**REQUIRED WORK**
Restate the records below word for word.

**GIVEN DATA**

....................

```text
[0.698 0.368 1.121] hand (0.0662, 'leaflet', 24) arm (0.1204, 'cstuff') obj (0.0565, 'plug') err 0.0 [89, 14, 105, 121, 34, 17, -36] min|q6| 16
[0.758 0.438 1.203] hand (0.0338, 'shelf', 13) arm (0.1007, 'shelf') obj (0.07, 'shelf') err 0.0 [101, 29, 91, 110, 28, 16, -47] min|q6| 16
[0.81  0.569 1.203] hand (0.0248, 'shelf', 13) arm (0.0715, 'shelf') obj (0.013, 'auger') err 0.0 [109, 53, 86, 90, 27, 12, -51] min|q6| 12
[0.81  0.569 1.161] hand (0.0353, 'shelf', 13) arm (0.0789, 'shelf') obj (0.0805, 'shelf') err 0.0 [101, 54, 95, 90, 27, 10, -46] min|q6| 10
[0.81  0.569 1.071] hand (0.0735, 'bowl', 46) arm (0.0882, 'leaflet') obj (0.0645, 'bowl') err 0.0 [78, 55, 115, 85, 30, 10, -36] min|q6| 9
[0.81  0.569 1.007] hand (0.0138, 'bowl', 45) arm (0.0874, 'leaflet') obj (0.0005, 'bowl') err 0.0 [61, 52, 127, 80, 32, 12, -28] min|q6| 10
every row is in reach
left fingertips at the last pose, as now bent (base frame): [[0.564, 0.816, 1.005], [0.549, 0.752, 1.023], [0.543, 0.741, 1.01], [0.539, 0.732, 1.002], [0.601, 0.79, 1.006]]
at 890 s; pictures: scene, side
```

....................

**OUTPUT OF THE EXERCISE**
```text
[0.698 0.368 1.121] hand (0.0662, 'leaflet', 24) arm (0.1204, 'cstuff') obj (0.0565, 'plug') err 0.0 [89, 14, 105, 121, 34, 17, -36] min|q6| 16
[0.758 0.438 1.203] hand (0.0338, 'shelf', 13) arm (0.1007, 'shelf') obj (0.07, 'shelf') err 0.0 [101, 29, 91, 110, 28, 16, -47] min|q6| 16
[0.81  0.569 1.203] hand (0.0248, 'shelf', 13) arm (0.0715, 'shelf') obj (0.013, 'auger') err 0.0 [109, 53, 86, 90, 27, 12, -51] min|q6| 12
[0.81  0.569 1.161] hand (0.0353, 'shelf', 13) arm (0.0789, 'shelf') obj (0.0805, 'shelf') err 0.0 [101, 54, 95, 90, 27, 10, -46] min|q6| 10
[0.81  0.569 1.071] hand (0.0735, 'bowl', 46) arm (0.0882, 'leaflet') obj (0.0645, 'bowl') err 0.0 [78, 55, 115, 85, 30, 10, -36] min|q6| 9
[0.81  0.569 1.007] hand (0.0138, 'bowl', 45) arm (0.0874, 'leaflet') obj (0.0005, 'bowl') err 0.0 [61, 52, 127, 80, 32, 12, -28] min|q6| 10
every row is in reach
left fingertips at the last pose, as now bent (base frame): [[0.564, 0.816, 1.005], [0.549, 0.752, 1.023], [0.543, 0.741, 1.01], [0.539, 0.732, 1.002], [0.601, 0.79, 1.006]]
at 890 s; pictures: scene, side
```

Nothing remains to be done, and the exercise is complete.